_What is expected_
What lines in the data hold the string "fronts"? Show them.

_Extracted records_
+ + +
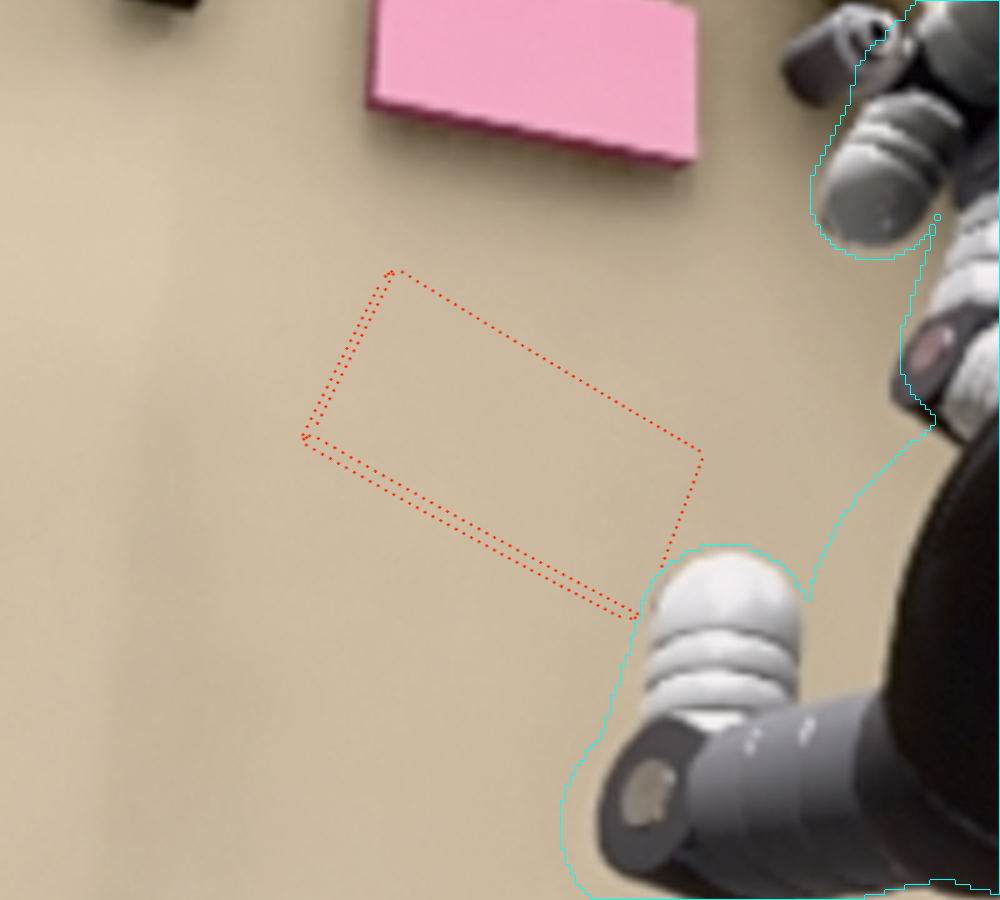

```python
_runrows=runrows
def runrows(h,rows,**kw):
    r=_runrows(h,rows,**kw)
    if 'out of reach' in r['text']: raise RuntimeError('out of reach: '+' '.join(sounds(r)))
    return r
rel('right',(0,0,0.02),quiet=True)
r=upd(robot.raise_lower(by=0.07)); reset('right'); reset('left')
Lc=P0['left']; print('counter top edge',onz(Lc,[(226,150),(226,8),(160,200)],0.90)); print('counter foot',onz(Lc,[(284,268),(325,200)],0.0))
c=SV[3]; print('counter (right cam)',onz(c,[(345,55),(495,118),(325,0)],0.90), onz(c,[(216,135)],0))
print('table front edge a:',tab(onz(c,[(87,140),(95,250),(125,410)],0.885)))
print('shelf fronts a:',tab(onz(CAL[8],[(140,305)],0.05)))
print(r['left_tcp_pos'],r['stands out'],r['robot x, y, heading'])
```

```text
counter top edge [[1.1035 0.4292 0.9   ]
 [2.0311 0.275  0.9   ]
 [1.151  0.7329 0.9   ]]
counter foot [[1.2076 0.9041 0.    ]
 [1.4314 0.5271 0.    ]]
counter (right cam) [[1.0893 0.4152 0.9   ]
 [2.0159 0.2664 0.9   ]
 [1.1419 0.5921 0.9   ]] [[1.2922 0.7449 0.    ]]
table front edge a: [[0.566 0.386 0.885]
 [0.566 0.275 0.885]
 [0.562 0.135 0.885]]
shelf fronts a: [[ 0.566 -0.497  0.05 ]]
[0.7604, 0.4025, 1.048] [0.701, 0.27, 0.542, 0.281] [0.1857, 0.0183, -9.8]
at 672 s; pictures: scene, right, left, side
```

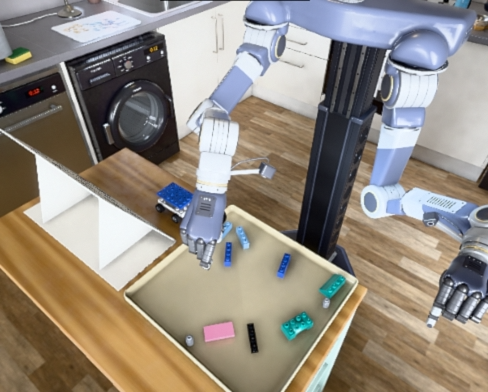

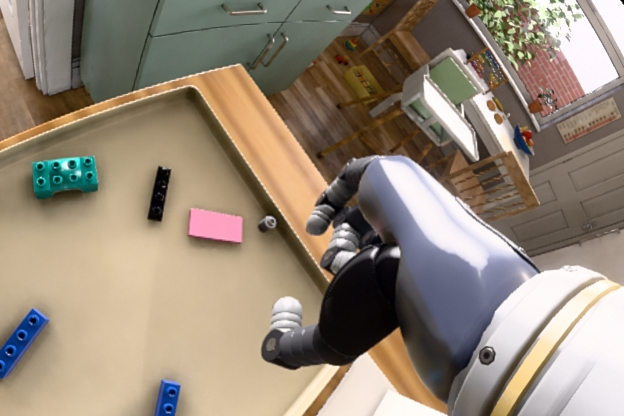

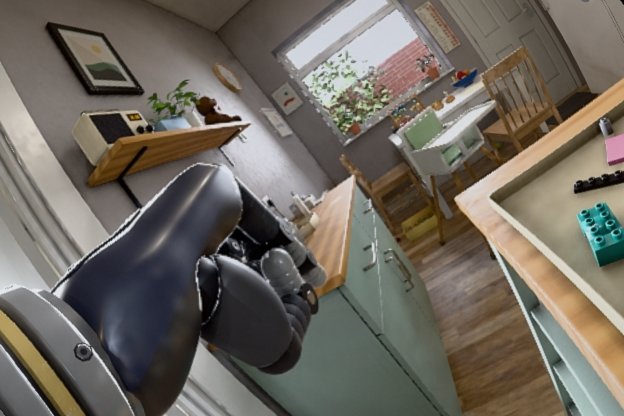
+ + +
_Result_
print('shelf fronts a:',tab(onz(CAL[8],[(140,305)],0.05)))
shelf fronts a: [[ 0.566 -0.497  0.05 ]]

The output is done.